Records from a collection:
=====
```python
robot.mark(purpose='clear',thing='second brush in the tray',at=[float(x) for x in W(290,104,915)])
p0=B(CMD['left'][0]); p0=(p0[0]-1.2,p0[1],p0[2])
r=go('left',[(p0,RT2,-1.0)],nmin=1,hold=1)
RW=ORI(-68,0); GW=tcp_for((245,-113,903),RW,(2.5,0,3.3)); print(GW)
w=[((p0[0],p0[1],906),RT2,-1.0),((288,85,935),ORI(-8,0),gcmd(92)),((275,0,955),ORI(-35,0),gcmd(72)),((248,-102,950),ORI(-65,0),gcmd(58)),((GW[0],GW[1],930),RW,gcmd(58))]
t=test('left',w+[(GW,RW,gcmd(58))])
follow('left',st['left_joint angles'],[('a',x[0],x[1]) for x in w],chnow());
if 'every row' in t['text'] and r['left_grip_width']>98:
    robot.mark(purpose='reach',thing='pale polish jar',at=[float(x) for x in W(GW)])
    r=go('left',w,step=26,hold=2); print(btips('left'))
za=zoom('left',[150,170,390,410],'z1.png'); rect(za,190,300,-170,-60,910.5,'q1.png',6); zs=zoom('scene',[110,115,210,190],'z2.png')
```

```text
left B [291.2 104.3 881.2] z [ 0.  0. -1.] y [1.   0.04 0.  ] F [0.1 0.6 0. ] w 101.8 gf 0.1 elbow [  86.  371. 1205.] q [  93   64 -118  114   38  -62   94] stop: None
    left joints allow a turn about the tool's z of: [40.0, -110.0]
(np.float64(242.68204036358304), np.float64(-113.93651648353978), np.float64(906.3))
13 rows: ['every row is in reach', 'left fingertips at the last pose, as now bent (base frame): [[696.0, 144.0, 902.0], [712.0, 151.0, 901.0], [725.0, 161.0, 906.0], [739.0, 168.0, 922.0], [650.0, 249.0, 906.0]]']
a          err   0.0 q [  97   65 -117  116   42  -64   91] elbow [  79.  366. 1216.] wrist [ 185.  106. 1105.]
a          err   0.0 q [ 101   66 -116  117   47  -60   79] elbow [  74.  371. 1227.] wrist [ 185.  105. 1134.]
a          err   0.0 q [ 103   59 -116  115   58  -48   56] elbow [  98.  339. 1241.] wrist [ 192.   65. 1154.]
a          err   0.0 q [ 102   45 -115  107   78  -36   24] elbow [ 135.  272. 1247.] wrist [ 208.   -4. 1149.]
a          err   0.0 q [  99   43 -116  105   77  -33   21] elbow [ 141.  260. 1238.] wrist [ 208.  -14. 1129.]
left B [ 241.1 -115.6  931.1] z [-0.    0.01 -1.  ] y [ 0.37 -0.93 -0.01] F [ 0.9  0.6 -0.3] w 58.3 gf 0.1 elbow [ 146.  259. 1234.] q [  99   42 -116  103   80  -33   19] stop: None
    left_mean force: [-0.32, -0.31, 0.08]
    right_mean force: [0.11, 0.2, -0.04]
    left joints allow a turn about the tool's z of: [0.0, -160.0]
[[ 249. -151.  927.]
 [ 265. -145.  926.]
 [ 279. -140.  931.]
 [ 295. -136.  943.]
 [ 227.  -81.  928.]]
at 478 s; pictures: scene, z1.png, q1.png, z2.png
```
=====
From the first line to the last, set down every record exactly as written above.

```python
robot.mark(purpose='clear',thing='second brush in the tray',at=[float(x) for x in W(290,104,915)])
p0=B(CMD['left'][0]); p0=(p0[0]-1.2,p0[1],p0[2])
r=go('left',[(p0,RT2,-1.0)],nmin=1,hold=1)
RW=ORI(-68,0); GW=tcp_for((245,-113,903),RW,(2.5,0,3.3)); print(GW)
w=[((p0[0],p0[1],906),RT2,-1.0),((288,85,935),ORI(-8,0),gcmd(92)),((275,0,955),ORI(-35,0),gcmd(72)),((248,-102,950),ORI(-65,0),gcmd(58)),((GW[0],GW[1],930),RW,gcmd(58))]
t=test('left',w+[(GW,RW,gcmd(58))])
follow('left',st['left_joint angles'],[('a',x[0],x[1]) for x in w],chnow());
if 'every row' in t['text'] and r['left_grip_width']>98:
    robot.mark(purpose='reach',thing='pale polish jar',at=[float(x) for x in W(GW)])
    r=go('left',w,step=26,hold=2); print(btips('left'))
za=zoom('left',[150,170,390,410],'z1.png'); rect(za,190,300,-170,-60,910.5,'q1.png',6); zs=zoom('scene',[110,115,210,190],'z2.png')
```

```text
left B [291.2 104.3 881.2] z [ 0.  0. -1.] y [1.   0.04 0.  ] F [0.1 0.6 0. ] w 101.8 gf 0.1 elbow [  86.  371. 1205.] q [  93   64 -118  114   38  -62   94] stop: None
    left joints allow a turn about the tool's z of: [40.0, -110.0]
(np.float64(242.68204036358304), np.float64(-113.93651648353978), np.float64(906.3))
13 rows: ['every row is in reach', 'left fingertips at the last pose, as now bent (base frame): [[696.0, 144.0, 902.0], [712.0, 151.0, 901.0], [725.0, 161.0, 906.0], [739.0, 168.0, 922.0], [650.0, 249.0, 906.0]]']
a          err   0.0 q [  97   65 -117  116   42  -64   91] elbow [  79.  366. 1216.] wrist [ 185.  106. 1105.]
a          err   0.0 q [ 101   66 -116  117   47  -60   79] elbow [  74.  371. 1227.] wrist [ 185.  105. 1134.]
a          err   0.0 q [ 103   59 -116  115   58  -48   56] elbow [  98.  339. 1241.] wrist [ 192.   65. 1154.]
a          err   0.0 q [ 102   45 -115  107   78  -36   24] elbow [ 135.  272. 1247.] wrist [ 208.   -4. 1149.]
a          err   0.0 q [  99   43 -116  105   77  -33   21] elbow [ 141.  260. 1238.] wrist [ 208.  -14. 1129.]
left B [ 241.1 -115.6  931.1] z [-0.    0.01 -1.  ] y [ 0.37 -0.93 -0.01] F [ 0.9  0.6 -0.3] w 58.3 gf 0.1 elbow [ 146.  259. 1234.] q [  99   42 -116  103   80  -33   19] stop: None
    left_mean force: [-0.32, -0.31, 0.08]
    right_mean force: [0.11, 0.2, -0.04]
    left joints allow a turn about the tool's z of: [0.0, -160.0]
[[ 249. -151.  927.]
 [ 265. -145.  926.]
 [ 279. -140.  931.]
 [ 295. -136.  943.]
 [ 227.  -81.  928.]]
at 478 s; pictures: scene, z1.png, q1.png, z2.png
```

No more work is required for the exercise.